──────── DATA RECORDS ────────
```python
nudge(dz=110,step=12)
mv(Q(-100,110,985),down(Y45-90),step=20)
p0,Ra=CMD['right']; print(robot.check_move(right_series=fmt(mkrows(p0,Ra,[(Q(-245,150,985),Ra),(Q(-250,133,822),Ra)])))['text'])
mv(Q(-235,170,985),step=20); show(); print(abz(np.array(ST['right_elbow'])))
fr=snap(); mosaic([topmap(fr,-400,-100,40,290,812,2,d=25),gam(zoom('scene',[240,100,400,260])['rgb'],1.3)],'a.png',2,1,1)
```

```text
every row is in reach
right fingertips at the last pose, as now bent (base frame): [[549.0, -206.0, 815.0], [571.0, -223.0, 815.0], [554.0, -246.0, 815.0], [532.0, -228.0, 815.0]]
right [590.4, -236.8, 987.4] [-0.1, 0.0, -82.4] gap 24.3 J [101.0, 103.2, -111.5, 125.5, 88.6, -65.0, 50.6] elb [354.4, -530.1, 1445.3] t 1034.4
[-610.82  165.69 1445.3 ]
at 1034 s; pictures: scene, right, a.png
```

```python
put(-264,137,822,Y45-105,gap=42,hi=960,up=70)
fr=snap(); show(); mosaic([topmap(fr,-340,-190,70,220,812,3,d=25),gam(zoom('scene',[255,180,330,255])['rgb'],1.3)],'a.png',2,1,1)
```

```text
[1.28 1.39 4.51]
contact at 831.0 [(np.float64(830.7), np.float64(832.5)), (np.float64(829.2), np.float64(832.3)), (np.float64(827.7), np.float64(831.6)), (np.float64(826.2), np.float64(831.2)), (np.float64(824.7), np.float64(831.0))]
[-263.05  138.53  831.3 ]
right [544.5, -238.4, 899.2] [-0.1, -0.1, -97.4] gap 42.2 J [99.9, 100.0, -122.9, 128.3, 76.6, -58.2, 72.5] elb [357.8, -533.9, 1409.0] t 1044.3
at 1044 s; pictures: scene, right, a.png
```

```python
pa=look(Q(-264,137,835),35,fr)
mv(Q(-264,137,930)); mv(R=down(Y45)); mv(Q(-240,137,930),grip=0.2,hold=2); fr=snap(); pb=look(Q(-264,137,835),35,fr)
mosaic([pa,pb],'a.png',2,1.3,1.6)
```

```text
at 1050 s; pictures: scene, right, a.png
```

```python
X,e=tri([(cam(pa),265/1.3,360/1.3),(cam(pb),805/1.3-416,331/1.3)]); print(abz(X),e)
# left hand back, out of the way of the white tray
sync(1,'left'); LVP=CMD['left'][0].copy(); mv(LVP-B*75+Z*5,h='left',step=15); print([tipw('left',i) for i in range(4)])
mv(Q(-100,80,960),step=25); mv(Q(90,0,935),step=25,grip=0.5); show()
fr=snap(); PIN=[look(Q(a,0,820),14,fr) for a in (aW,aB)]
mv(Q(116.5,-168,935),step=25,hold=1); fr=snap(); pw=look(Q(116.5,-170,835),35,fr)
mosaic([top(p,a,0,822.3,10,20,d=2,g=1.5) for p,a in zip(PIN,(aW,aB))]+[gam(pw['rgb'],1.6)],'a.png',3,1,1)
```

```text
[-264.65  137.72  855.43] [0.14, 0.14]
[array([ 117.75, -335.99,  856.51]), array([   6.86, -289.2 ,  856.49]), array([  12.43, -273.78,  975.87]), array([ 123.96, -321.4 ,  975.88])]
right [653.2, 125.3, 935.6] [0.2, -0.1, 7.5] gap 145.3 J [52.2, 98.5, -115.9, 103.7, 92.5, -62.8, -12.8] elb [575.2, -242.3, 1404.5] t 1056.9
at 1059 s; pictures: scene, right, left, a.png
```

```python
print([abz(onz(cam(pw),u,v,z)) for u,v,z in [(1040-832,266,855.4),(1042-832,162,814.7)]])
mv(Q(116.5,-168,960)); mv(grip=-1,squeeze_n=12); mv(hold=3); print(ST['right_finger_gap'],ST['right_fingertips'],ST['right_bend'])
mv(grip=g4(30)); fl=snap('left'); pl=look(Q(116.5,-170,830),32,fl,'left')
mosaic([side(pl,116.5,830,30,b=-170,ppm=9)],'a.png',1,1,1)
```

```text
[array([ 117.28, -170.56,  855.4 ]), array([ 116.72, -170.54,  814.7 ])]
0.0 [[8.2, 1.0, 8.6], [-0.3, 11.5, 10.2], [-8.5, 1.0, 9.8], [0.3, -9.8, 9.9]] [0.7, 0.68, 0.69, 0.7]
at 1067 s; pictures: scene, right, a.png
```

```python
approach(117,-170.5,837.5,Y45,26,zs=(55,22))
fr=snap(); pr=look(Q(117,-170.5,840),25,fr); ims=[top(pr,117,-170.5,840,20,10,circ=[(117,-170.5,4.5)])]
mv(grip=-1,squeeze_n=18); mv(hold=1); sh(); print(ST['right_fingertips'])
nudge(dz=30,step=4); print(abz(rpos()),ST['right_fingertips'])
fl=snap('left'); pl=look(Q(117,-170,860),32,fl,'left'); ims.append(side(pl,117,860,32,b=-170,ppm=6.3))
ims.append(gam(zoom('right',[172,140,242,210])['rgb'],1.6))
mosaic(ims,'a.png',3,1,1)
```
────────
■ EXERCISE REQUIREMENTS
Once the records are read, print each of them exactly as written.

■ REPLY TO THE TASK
```python
nudge(dz=110,step=12)
mv(Q(-100,110,985),down(Y45-90),step=20)
p0,Ra=CMD['right']; print(robot.check_move(right_series=fmt(mkrows(p0,Ra,[(Q(-245,150,985),Ra),(Q(-250,133,822),Ra)])))['text'])
mv(Q(-235,170,985),step=20); show(); print(abz(np.array(ST['right_elbow'])))
fr=snap(); mosaic([topmap(fr,-400,-100,40,290,812,2,d=25),gam(zoom('scene',[240,100,400,260])['rgb'],1.3)],'a.png',2,1,1)
```

```text
every row is in reach
right fingertips at the last pose, as now bent (base frame): [[549.0, -206.0, 815.0], [571.0, -223.0, 815.0], [554.0, -246.0, 815.0], [532.0, -228.0, 815.0]]
right [590.4, -236.8, 987.4] [-0.1, 0.0, -82.4] gap 24.3 J [101.0, 103.2, -111.5, 125.5, 88.6, -65.0, 50.6] elb [354.4, -530.1, 1445.3] t 1034.4
[-610.82  165.69 1445.3 ]
at 1034 s; pictures: scene, right, a.png
```

```python
put(-264,137,822,Y45-105,gap=42,hi=960,up=70)
fr=snap(); show(); mosaic([topmap(fr,-340,-190,70,220,812,3,d=25),gam(zoom('scene',[255,180,330,255])['rgb'],1.3)],'a.png',2,1,1)
```

```text
[1.28 1.39 4.51]
contact at 831.0 [(np.float64(830.7), np.float64(832.5)), (np.float64(829.2), np.float64(832.3)), (np.float64(827.7), np.float64(831.6)), (np.float64(826.2), np.float64(831.2)), (np.float64(824.7), np.float64(831.0))]
[-263.05  138.53  831.3 ]
right [544.5, -238.4, 899.2] [-0.1, -0.1, -97.4] gap 42.2 J [99.9, 100.0, -122.9, 128.3, 76.6, -58.2, 72.5] elb [357.8, -533.9, 1409.0] t 1044.3
at 1044 s; pictures: scene, right, a.png
```

```python
pa=look(Q(-264,137,835),35,fr)
mv(Q(-264,137,930)); mv(R=down(Y45)); mv(Q(-240,137,930),grip=0.2,hold=2); fr=snap(); pb=look(Q(-264,137,835),35,fr)
mosaic([pa,pb],'a.png',2,1.3,1.6)
```

```text
at 1050 s; pictures: scene, right, a.png
```

```python
X,e=tri([(cam(pa),265/1.3,360/1.3),(cam(pb),805/1.3-416,331/1.3)]); print(abz(X),e)
# left hand back, out of the way of the white tray
sync(1,'left'); LVP=CMD['left'][0].copy(); mv(LVP-B*75+Z*5,h='left',step=15); print([tipw('left',i) for i in range(4)])
mv(Q(-100,80,960),step=25); mv(Q(90,0,935),step=25,grip=0.5); show()
fr=snap(); PIN=[look(Q(a,0,820),14,fr) for a in (aW,aB)]
mv(Q(116.5,-168,935),step=25,hold=1); fr=snap(); pw=look(Q(116.5,-170,835),35,fr)
mosaic([top(p,a,0,822.3,10,20,d=2,g=1.5) for p,a in zip(PIN,(aW,aB))]+[gam(pw['rgb'],1.6)],'a.png',3,1,1)
```

```text
[-264.65  137.72  855.43] [0.14, 0.14]
[array([ 117.75, -335.99,  856.51]), array([   6.86, -289.2 ,  856.49]), array([  12.43, -273.78,  975.87]), array([ 123.96, -321.4 ,  975.88])]
right [653.2, 125.3, 935.6] [0.2, -0.1, 7.5] gap 145.3 J [52.2, 98.5, -115.9, 103.7, 92.5, -62.8, -12.8] elb [575.2, -242.3, 1404.5] t 1056.9
at 1059 s; pictures: scene, right, left, a.png
```

```python
print([abz(onz(cam(pw),u,v,z)) for u,v,z in [(1040-832,266,855.4),(1042-832,162,814.7)]])
mv(Q(116.5,-168,960)); mv(grip=-1,squeeze_n=12); mv(hold=3); print(ST['right_finger_gap'],ST['right_fingertips'],ST['right_bend'])
mv(grip=g4(30)); fl=snap('left'); pl=look(Q(116.5,-170,830),32,fl,'left')
mosaic([side(pl,116.5,830,30,b=-170,ppm=9)],'a.png',1,1,1)
```

```text
[array([ 117.28, -170.56,  855.4 ]), array([ 116.72, -170.54,  814.7 ])]
0.0 [[8.2, 1.0, 8.6], [-0.3, 11.5, 10.2], [-8.5, 1.0, 9.8], [0.3, -9.8, 9.9]] [0.7, 0.68, 0.69, 0.7]
at 1067 s; pictures: scene, right, a.png
```

```python
approach(117,-170.5,837.5,Y45,26,zs=(55,22))
fr=snap(); pr=look(Q(117,-170.5,840),25,fr); ims=[top(pr,117,-170.5,840,20,10,circ=[(117,-170.5,4.5)])]
mv(grip=-1,squeeze_n=18); mv(hold=1); sh(); print(ST['right_fingertips'])
nudge(dz=30,step=4); print(abz(rpos()),ST['right_fingertips'])
fl=snap('left'); pl=look(Q(117,-170,860),32,fl,'left'); ims.append(side(pl,117,860,32,b=-170,ppm=6.3))
ims.append(gam(zoom('right',[172,140,242,210])['rgb'],1.6))
mosaic(ims,'a.png',3,1,1)
```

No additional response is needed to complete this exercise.